Я упомянул об этом эпизоде, потому что он показывает, как в одно мгновение могут перевернуться чувства человека, когда он вспоминает о собственном горе. Только что он потряс меня рассказом про Санд-Крик, а в следующую минуту я был готов убить его…
Ну, Старая Шкура распознал мое состояние, даром что слепой был.
— Есть ли у тебя, — спрашивает он, — большое горе, или это просто на душе горько?
Тогда я рассказал ему все, только он никогда не слышал о схватке, в которой были захвачены Олга и Гэс. Врать он не умел. Я уже говорил, что это поразительно, как индейцы узнают о событиях, происходящих где-то далеко от них, но, тем не менее, бывают вещи, о которых они ничего не слышали. В те времена пленение белой женщины с ребёнком было делом обыденным. И Шайены из одной общины могли ничего не знать о пленниках, захваченных другой общиной, если не стояли лагерем вместе.

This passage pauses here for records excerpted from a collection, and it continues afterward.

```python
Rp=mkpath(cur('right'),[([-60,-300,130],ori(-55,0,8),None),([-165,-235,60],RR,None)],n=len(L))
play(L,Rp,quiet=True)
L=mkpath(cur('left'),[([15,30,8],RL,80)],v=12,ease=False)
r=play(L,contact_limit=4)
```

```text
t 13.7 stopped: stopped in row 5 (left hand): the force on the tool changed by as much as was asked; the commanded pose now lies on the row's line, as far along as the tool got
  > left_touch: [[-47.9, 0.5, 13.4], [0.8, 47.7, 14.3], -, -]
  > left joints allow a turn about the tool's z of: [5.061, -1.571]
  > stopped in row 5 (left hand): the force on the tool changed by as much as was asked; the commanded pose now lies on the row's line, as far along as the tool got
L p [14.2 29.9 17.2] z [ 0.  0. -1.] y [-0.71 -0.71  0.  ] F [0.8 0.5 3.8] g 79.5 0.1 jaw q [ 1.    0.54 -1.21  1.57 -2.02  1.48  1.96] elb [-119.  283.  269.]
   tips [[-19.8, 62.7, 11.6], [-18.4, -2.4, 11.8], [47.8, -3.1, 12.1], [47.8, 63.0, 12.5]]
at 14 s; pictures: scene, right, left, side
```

Ну, Старая Шкура и говорит;
— Наши молодые люди в эти дни злы. Много раз бывало, что им не хватало терпения дождаться выкупа или обмена пленников, они теряли разум от бешенства и уничтожали пленных… Но скажи, не голос ли Солнечного Света слышал я недавно у моего типи? Она вдова Маленького Щита, который был убит две луны назад, но теперь она будет твоей новой женой и даст тебе нового сына, так что у тебя будет снова то, что ты имел раньше, и даже лучше, потому что, конечно же, женщина из племени Настоящих Людей куда лучше, чем любая другая. Он вовсе не был бессердечным, просто выбрал самую лучшую возможность, как приходится делать индейцу в той жизни, какой он живет. У него у самого две жены были зверски уничтожены, и он оплакивал их положенное время, а потом нашёл замену обеим. Его новые жёны то входили в типи, то выходили, пока мы разговаривали — молодые женщины, и тоже сёстры, и, наверное, лет на пятьдесят моложе вождя, но, клянусь Господом, мне показалось, что обе беременны.